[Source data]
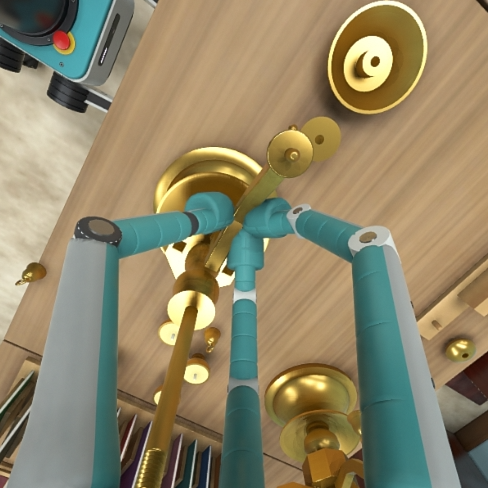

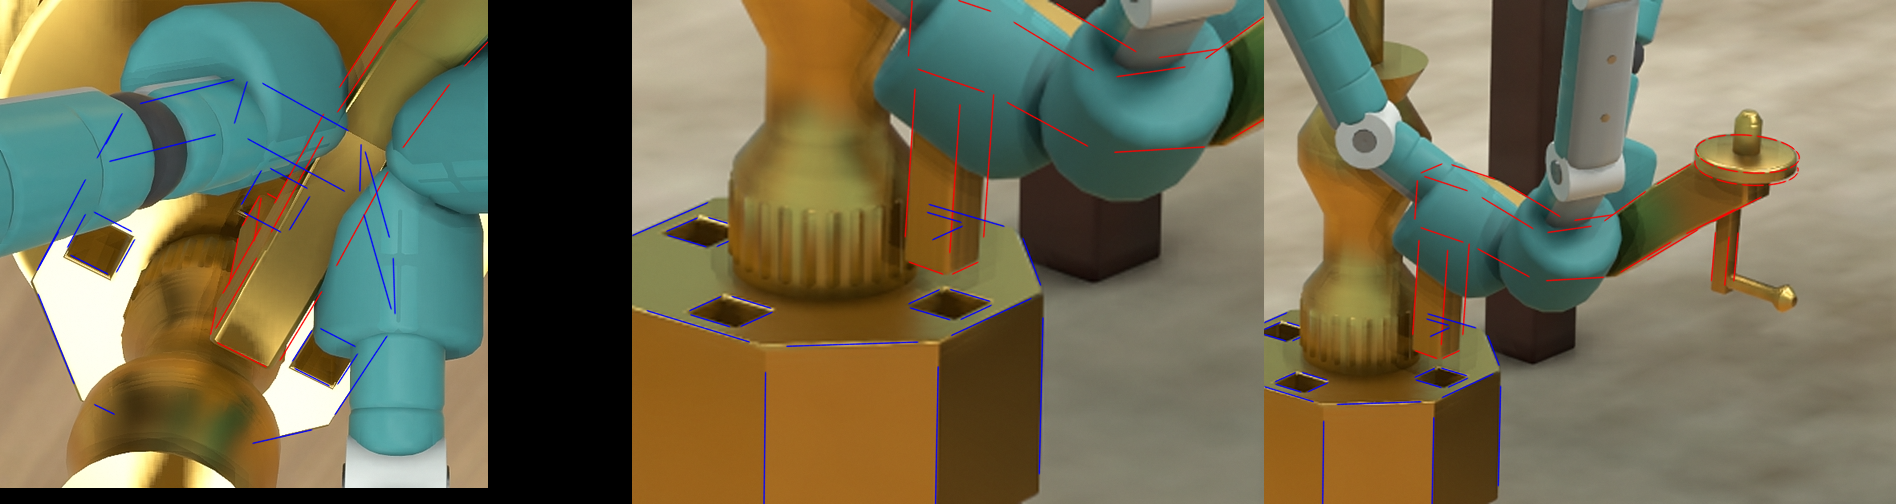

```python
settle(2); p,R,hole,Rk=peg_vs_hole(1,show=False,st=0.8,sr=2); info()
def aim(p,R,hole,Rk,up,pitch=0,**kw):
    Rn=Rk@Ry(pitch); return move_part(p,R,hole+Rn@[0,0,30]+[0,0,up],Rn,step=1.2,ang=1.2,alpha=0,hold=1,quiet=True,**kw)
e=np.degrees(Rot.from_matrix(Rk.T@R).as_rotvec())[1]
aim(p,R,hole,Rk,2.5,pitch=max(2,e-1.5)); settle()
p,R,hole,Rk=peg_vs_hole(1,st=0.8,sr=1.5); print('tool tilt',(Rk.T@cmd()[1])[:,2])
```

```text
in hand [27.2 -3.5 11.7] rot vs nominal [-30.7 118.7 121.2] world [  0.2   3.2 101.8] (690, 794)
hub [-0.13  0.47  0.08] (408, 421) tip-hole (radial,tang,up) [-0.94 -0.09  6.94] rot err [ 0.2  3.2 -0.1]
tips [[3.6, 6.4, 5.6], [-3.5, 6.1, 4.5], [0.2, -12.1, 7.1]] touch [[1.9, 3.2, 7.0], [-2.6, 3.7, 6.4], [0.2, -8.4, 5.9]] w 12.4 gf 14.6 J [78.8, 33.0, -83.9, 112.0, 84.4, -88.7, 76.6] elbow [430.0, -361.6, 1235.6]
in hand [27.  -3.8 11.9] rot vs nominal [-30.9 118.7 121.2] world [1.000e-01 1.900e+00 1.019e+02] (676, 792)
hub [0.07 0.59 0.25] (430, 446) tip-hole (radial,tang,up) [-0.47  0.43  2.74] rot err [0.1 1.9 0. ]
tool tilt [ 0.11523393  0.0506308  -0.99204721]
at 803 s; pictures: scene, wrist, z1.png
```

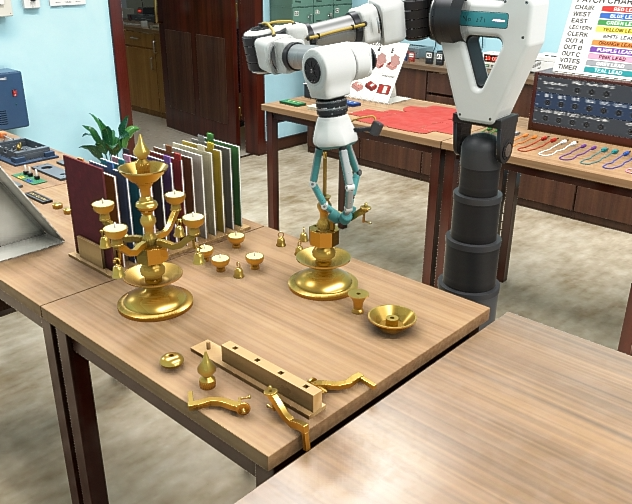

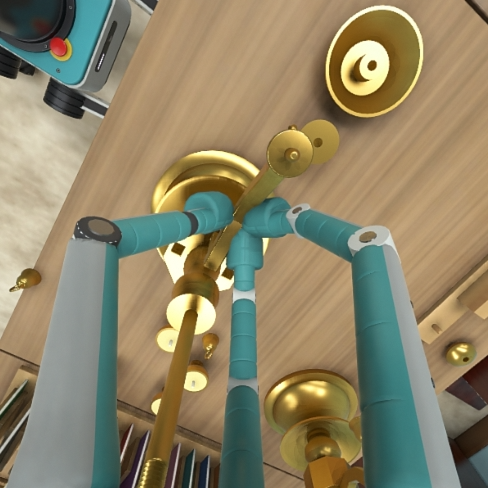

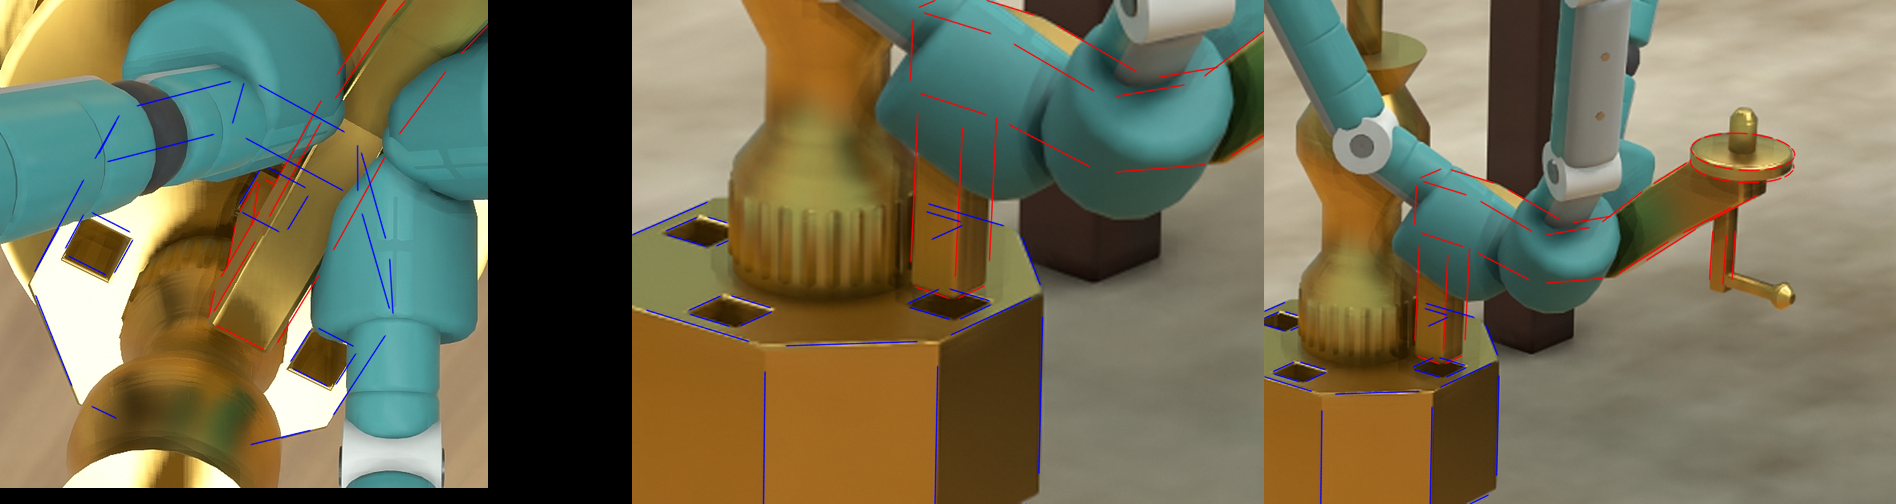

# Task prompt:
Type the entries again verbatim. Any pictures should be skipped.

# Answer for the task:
```python
settle(2); p,R,hole,Rk=peg_vs_hole(1,show=False,st=0.8,sr=2); info()
def aim(p,R,hole,Rk,up,pitch=0,**kw):
    Rn=Rk@Ry(pitch); return move_part(p,R,hole+Rn@[0,0,30]+[0,0,up],Rn,step=1.2,ang=1.2,alpha=0,hold=1,quiet=True,**kw)
e=np.degrees(Rot.from_matrix(Rk.T@R).as_rotvec())[1]
aim(p,R,hole,Rk,2.5,pitch=max(2,e-1.5)); settle()
p,R,hole,Rk=peg_vs_hole(1,st=0.8,sr=1.5); print('tool tilt',(Rk.T@cmd()[1])[:,2])
```

```text
in hand [27.2 -3.5 11.7] rot vs nominal [-30.7 118.7 121.2] world [  0.2   3.2 101.8] (690, 794)
hub [-0.13  0.47  0.08] (408, 421) tip-hole (radial,tang,up) [-0.94 -0.09  6.94] rot err [ 0.2  3.2 -0.1]
tips [[3.6, 6.4, 5.6], [-3.5, 6.1, 4.5], [0.2, -12.1, 7.1]] touch [[1.9, 3.2, 7.0], [-2.6, 3.7, 6.4], [0.2, -8.4, 5.9]] w 12.4 gf 14.6 J [78.8, 33.0, -83.9, 112.0, 84.4, -88.7, 76.6] elbow [430.0, -361.6, 1235.6]
in hand [27.  -3.8 11.9] rot vs nominal [-30.9 118.7 121.2] world [1.000e-01 1.900e+00 1.019e+02] (676, 792)
hub [0.07 0.59 0.25] (430, 446) tip-hole (radial,tang,up) [-0.47  0.43  2.74] rot err [0.1 1.9 0. ]
tool tilt [ 0.11523393  0.0506308  -0.99204721]
at 803 s; pictures: scene, wrist, z1.png
```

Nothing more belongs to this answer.